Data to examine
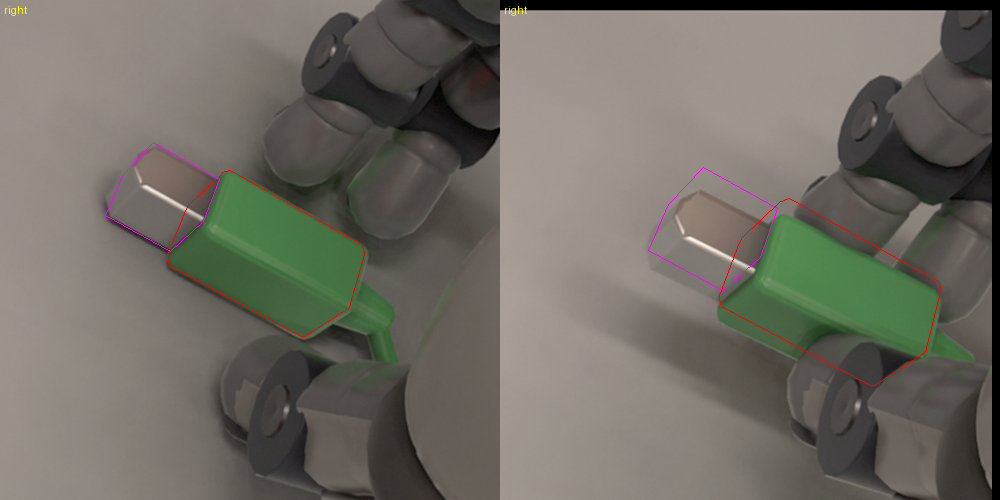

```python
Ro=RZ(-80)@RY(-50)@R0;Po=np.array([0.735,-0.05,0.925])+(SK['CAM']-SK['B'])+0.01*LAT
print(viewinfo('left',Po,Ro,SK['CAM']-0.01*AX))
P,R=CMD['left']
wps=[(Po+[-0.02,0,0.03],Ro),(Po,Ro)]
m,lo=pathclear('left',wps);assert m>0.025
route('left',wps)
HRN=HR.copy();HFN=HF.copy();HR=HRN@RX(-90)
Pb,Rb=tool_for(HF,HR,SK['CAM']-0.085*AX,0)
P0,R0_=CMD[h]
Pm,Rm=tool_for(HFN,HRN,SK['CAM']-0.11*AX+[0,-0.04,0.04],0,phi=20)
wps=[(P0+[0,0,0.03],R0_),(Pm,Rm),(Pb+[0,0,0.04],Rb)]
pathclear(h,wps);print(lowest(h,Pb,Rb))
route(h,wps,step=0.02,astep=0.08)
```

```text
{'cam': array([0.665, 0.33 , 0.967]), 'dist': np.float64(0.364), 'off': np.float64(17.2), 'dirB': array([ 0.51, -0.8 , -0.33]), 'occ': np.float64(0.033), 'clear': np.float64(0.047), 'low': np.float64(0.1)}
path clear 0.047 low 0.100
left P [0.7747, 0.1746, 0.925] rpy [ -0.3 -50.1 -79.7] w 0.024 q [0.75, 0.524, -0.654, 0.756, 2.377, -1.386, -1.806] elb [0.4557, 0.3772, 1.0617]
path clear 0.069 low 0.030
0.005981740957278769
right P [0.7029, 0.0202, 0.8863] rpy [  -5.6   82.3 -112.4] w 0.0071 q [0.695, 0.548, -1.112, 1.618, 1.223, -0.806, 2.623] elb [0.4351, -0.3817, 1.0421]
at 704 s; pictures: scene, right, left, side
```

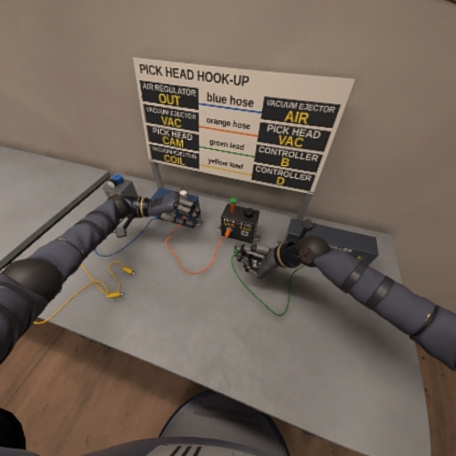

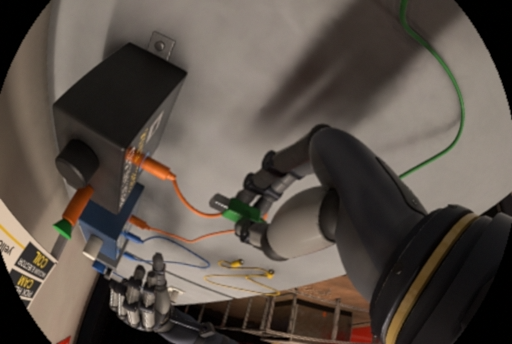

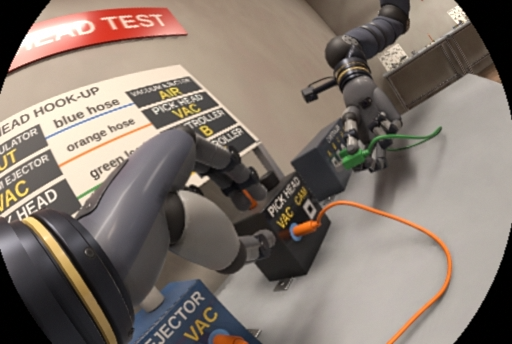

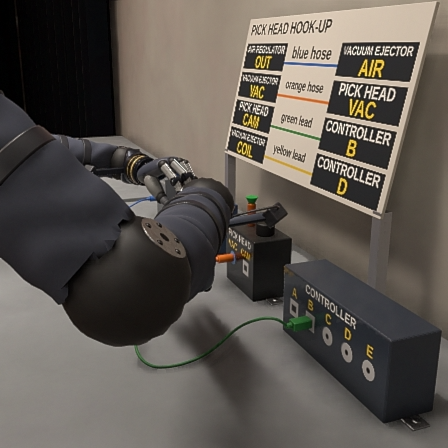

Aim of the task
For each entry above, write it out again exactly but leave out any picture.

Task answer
```python
Ro=RZ(-80)@RY(-50)@R0;Po=np.array([0.735,-0.05,0.925])+(SK['CAM']-SK['B'])+0.01*LAT
print(viewinfo('left',Po,Ro,SK['CAM']-0.01*AX))
P,R=CMD['left']
wps=[(Po+[-0.02,0,0.03],Ro),(Po,Ro)]
m,lo=pathclear('left',wps);assert m>0.025
route('left',wps)
HRN=HR.copy();HFN=HF.copy();HR=HRN@RX(-90)
Pb,Rb=tool_for(HF,HR,SK['CAM']-0.085*AX,0)
P0,R0_=CMD[h]
Pm,Rm=tool_for(HFN,HRN,SK['CAM']-0.11*AX+[0,-0.04,0.04],0,phi=20)
wps=[(P0+[0,0,0.03],R0_),(Pm,Rm),(Pb+[0,0,0.04],Rb)]
pathclear(h,wps);print(lowest(h,Pb,Rb))
route(h,wps,step=0.02,astep=0.08)
```

```text
{'cam': array([0.665, 0.33 , 0.967]), 'dist': np.float64(0.364), 'off': np.float64(17.2), 'dirB': array([ 0.51, -0.8 , -0.33]), 'occ': np.float64(0.033), 'clear': np.float64(0.047), 'low': np.float64(0.1)}
path clear 0.047 low 0.100
left P [0.7747, 0.1746, 0.925] rpy [ -0.3 -50.1 -79.7] w 0.024 q [0.75, 0.524, -0.654, 0.756, 2.377, -1.386, -1.806] elb [0.4557, 0.3772, 1.0617]
path clear 0.069 low 0.030
0.005981740957278769
right P [0.7029, 0.0202, 0.8863] rpy [  -5.6   82.3 -112.4] w 0.0071 q [0.695, 0.548, -1.112, 1.618, 1.223, -0.806, 2.623] elb [0.4351, -0.3817, 1.0421]
at 704 s; pictures: scene, right, left, side
```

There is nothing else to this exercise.